Это учреждение настолько оригинально и замечательно, что никак нельзя обойти его молчанием. На основании огромного запаса сведений по вопросу постановки технического образования, которые накопились у Тимофея Васильевича за его 20-летнюю практическую деятельность, и на основании тех наблюдений, которые он сделал за границей, в его уме создался тип учебно-промышленной фабрики, к устройству которой он немедленно и приступил. В мыслях Тимофея Васильевича ясно нарисован был план занятий в его техническом заведении: обучение мастерствам и учебным предметам как общеобразовательным, так и специальным, распределялось так, чтобы дети московских мещан из учеников делались бы мастеровыми, из мастеровых настоящими мастерами и учителями мастерства.

В мае началась перестройка Строгановского дома согласно намеченным целям, а в сентябре уже было открыто и само мануфактурное производство.

В доме, кроме комнат для хозяина, были устроены учебные мастерские, классы для учебных занятий, отдельные спальни как для учеников, так и для мастеровых, помещения для приказчиков, конторы и товаров. Все это было устроено так, чтобы хозяин мог в несколько минут обозреть все части своего учреждения.

Кроме того, было составлено обширное зало, в котором должны были собираться все ученики и рабочие для бесед или для чтения книг духовно-нравственного содержания. Беседы эти велись с благословения митрополита Филарета приходским священником, а иногда вел их и сам Тимофей Васильевич. Тут же производились беседы и чтения по вопросам, касающимся мануфактурной промышленности.

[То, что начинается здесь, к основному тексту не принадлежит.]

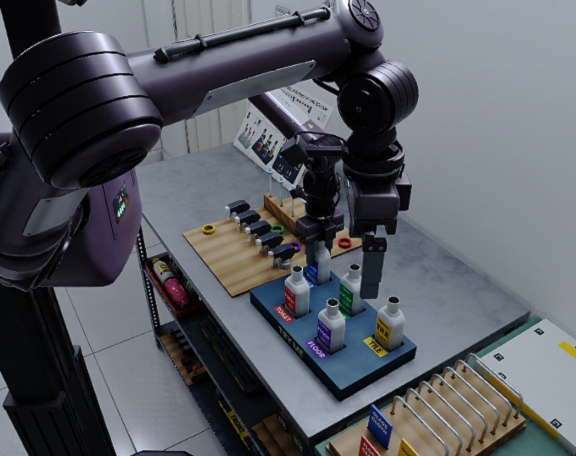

Для начала дела Тимофей Васильевич с фабрики братьев взял несколько хороших мастеровых и учеников из старой своей школы. С вновь принятыми количество учеников достигало значительного числа - их было до 50 человек. Как все это для начала ни было хорошо, но все же тут задуманное Тимофеем Васильевичем далеко не исчерпывалось. Его планы были много шире, но тех средств, хотя и очень больших (у него было до 500 000 рублей ассигнациями), все же было далеко не достаточно.